The painful pleasure - Season 1 - Episode 40

Episode 6 years ago

The painful pleasure - Season 1 - Episode 40

☆☆

I was really surprised when i saw the result. I scored ’11’, while Moji had ’26’. That was the first test result. Moji has
shown to be a guru by having the highest score in the department.

The scores were bad generally, but 11 is rather on the extreme side. I went to my hostel really sad. I didn’t
even know how I was going to face Moji. I wrote post utme thrice to gain admission, but then I failed chemistry test. I’m
not really surprised that I failed the test, since I’ve only preoccupied myself with emotional issues from Aramide, to
Sandra to Moji. I didn’t tell any of my roommates about my
result since results are always confidential. I just kept calm,
as I was deeply thinking about the whole thing.

At first, I thought of breaking up with Moji, but I can’t just afford to do
that.

I saw Moji, she had seen the result already. “It’s fine dear”.


Moji said to me. She really encouraged me. I just told Moji how weak I was academically, and Moji became another Aramide for me except for the prayer part. We started
reading, preparing very hard for other tests and the exams. I really gained a lot from Moji. She taught me all the topics I
found difficult in Chemistry and Physics. She taught me shortcuts of knowing the tough names in zoology.
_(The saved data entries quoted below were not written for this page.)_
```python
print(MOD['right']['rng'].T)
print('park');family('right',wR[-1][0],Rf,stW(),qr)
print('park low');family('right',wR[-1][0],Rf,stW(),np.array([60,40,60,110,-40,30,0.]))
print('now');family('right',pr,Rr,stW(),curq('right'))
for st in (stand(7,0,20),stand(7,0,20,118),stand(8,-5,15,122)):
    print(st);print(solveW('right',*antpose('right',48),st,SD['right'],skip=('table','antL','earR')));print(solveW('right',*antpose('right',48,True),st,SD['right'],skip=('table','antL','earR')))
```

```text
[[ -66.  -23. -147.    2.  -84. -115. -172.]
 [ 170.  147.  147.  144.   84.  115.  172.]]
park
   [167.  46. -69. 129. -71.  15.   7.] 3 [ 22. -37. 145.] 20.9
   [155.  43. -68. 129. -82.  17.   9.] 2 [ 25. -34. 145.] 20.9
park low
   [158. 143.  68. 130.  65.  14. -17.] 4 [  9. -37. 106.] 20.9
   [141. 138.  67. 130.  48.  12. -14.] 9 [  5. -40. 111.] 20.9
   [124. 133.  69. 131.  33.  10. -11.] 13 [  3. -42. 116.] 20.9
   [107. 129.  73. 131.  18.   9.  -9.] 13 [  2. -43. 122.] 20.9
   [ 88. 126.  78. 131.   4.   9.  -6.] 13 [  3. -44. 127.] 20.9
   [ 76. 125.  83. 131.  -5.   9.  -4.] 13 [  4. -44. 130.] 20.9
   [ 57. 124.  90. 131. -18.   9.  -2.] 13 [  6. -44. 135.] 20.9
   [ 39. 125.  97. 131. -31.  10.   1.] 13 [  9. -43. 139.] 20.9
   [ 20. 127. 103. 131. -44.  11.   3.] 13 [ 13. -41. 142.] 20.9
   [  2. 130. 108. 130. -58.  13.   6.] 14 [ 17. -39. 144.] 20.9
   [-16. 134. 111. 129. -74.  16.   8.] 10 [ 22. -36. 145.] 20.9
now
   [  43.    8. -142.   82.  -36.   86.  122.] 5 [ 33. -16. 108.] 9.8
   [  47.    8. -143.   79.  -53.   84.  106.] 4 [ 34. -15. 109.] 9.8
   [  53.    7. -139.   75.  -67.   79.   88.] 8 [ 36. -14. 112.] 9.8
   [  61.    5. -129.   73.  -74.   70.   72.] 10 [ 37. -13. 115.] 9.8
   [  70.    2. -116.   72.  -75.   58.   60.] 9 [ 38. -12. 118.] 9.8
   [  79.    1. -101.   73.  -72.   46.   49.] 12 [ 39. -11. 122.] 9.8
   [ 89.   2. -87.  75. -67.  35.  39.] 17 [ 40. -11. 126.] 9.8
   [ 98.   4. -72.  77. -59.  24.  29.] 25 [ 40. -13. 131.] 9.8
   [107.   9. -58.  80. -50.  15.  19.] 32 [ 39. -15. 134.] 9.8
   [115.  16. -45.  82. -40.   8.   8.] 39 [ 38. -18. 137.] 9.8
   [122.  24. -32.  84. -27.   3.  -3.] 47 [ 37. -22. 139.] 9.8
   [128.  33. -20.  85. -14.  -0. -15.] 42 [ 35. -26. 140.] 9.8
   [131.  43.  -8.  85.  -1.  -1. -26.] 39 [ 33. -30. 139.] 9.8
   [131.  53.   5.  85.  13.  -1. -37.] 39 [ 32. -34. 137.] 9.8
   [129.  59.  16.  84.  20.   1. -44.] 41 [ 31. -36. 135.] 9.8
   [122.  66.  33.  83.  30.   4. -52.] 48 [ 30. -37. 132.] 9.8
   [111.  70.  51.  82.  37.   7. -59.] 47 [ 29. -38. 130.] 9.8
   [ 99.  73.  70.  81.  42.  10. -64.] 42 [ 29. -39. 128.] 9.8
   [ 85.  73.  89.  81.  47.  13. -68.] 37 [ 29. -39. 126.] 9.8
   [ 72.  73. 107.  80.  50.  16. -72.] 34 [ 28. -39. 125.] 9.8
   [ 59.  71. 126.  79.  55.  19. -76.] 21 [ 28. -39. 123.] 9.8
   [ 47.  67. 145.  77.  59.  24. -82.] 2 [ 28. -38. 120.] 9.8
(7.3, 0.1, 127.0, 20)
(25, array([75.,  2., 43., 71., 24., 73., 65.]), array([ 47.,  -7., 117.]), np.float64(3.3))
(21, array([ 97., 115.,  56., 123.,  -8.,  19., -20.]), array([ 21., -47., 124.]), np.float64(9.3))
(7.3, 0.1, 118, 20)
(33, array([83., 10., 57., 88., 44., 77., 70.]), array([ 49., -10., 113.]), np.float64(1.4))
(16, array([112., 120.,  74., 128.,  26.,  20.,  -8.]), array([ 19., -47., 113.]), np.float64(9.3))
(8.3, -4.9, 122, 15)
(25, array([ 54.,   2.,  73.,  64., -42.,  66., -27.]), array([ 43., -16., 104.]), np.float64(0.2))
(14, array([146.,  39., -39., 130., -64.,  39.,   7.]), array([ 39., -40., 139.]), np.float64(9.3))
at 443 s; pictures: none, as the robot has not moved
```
Moji and I
were dating, quite alright, but all she did was to shield me and help me to become better academically.

Aramide is totally gone, I see her sometimes, but we just wave at each
other. As for Sandra, after I paid her money, she left me for good. I believe she got herself a new ‘machine’. Since there
were more guys than girls in OAU. Moji was my ‘Aramide’,
she became just like Aramide was then. In fact better than
her.

My relationship with my roommates suffered. I was always going to read. I was so scared, I didn’t want to carry any
course. Moji is really brilliant, and as the Man, I needed to live up to expectations, by doing well academically also. I
became sure of myself. I was really ready to face all the exams.

To cut the long story short, we wrote all the Exams and we were expecting results. The results came and it was
as expected.

Except for Chemistry and Physics, where I had
53C and 55C respectively, all other subjects were A’s and B’s.
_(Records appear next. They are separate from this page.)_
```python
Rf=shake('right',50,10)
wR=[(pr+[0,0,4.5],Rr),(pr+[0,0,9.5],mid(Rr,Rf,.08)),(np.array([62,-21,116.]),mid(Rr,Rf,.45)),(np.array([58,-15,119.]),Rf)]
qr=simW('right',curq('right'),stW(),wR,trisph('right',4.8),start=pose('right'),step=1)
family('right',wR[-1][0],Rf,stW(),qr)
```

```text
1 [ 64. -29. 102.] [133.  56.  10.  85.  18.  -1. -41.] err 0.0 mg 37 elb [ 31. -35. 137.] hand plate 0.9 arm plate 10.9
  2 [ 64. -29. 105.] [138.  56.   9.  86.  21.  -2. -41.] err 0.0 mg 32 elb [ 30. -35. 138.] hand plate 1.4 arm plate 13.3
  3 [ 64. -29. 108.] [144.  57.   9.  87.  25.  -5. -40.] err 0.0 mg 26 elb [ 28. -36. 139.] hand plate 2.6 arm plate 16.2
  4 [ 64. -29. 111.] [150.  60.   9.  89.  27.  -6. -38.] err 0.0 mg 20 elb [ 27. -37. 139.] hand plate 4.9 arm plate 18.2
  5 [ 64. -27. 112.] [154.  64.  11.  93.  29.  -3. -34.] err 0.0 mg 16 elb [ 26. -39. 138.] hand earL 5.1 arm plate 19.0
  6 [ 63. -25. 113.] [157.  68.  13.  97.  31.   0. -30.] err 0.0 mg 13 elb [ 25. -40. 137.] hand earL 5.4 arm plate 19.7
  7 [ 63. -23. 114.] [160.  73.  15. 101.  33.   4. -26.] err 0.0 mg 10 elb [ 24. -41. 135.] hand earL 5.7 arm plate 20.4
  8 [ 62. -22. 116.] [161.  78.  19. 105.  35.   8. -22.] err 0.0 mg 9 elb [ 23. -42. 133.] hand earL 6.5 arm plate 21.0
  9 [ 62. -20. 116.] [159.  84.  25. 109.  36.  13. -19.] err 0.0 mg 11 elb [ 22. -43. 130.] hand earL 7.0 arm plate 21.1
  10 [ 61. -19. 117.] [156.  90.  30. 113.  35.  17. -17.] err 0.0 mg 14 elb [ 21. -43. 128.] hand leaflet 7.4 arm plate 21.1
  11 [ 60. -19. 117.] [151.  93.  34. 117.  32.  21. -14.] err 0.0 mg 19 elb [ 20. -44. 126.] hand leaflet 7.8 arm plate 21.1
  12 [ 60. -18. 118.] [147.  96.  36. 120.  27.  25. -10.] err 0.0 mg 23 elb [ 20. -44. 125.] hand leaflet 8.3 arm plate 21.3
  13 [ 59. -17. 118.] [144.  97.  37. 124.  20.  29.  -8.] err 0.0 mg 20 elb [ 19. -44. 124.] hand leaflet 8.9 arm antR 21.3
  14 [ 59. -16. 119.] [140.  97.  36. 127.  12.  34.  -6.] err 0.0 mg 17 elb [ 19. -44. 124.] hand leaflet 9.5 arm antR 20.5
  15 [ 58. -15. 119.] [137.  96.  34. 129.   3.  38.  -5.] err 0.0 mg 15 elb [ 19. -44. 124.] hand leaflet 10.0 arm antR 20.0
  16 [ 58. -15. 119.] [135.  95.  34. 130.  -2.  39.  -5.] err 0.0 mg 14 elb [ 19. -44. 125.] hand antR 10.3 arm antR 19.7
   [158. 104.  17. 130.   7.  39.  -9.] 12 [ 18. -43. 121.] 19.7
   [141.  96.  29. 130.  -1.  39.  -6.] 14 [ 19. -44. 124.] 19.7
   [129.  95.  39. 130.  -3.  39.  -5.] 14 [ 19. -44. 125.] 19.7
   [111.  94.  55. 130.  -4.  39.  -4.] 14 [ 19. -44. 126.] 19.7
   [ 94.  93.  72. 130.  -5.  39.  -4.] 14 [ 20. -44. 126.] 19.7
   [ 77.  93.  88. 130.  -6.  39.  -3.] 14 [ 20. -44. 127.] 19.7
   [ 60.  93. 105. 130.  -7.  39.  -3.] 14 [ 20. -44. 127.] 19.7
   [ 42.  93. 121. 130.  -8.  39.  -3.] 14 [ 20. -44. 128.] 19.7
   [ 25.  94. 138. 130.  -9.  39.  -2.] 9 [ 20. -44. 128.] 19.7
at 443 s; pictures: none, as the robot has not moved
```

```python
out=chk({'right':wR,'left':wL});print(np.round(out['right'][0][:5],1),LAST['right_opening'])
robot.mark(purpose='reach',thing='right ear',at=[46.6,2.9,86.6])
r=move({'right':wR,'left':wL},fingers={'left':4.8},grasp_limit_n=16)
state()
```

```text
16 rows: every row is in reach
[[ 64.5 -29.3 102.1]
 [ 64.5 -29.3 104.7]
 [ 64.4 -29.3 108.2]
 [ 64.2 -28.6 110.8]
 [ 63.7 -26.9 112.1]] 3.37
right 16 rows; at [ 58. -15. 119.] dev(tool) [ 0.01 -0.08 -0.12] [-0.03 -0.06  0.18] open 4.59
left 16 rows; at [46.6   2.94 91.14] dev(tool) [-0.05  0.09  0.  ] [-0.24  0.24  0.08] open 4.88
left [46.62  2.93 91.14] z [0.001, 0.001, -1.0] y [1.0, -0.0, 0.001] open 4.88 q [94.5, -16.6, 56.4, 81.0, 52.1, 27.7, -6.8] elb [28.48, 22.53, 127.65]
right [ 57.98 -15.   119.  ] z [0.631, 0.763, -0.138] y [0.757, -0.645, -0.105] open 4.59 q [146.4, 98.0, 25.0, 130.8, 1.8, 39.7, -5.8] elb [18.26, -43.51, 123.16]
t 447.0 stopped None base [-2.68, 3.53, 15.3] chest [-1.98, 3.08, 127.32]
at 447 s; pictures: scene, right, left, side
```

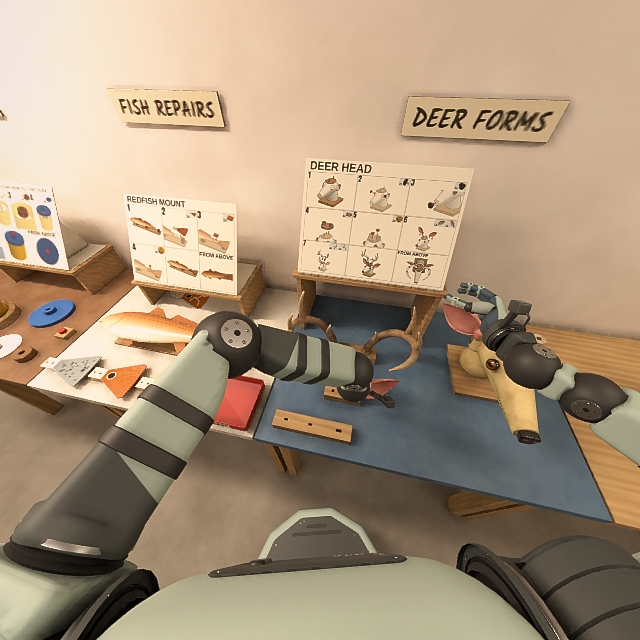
My result was quite good to me, but it’s nowhere near my Moji’s result that has A’s except a ‘B’ in Zoology where she
had a C.

It was Part two. Moji and I rented two different apartments in town. (Don’t bother to ask who paid). It was in the same
area.

My place was just a stone throw from hers. We were always visiting each other regularly. There was a day she came to my place, I kissed her, then I tried to touch her. She
refused. “Not until after our wedding”. She said. I quickly apologised to her and promised never to try such again. To
be sincere, at that point, I kind of missed Sandra. It really made me stronger.

I was once a weak-willed person, but
dating Moji made me have a stronger will.

Moji is a Christian too, she goes to church only on Sundays, I decided to join her. We started going to her church. We
made church ‘Sunday-Sunday-Tablet’. And our lives were going great. My academic life was going smoothly.

I studied really hard. Although, Moji is always having better grades
than me. I did all these for the remaining three years.

Soon, Moji and I defended our projects and graduated.

Moji was one of the three people that graduated with a first class
in our department, and had the second best GP.

I just maintained my ‘2.1’ (Second class upper) honours. Luckily
for us, we were both posted to Lagos for service.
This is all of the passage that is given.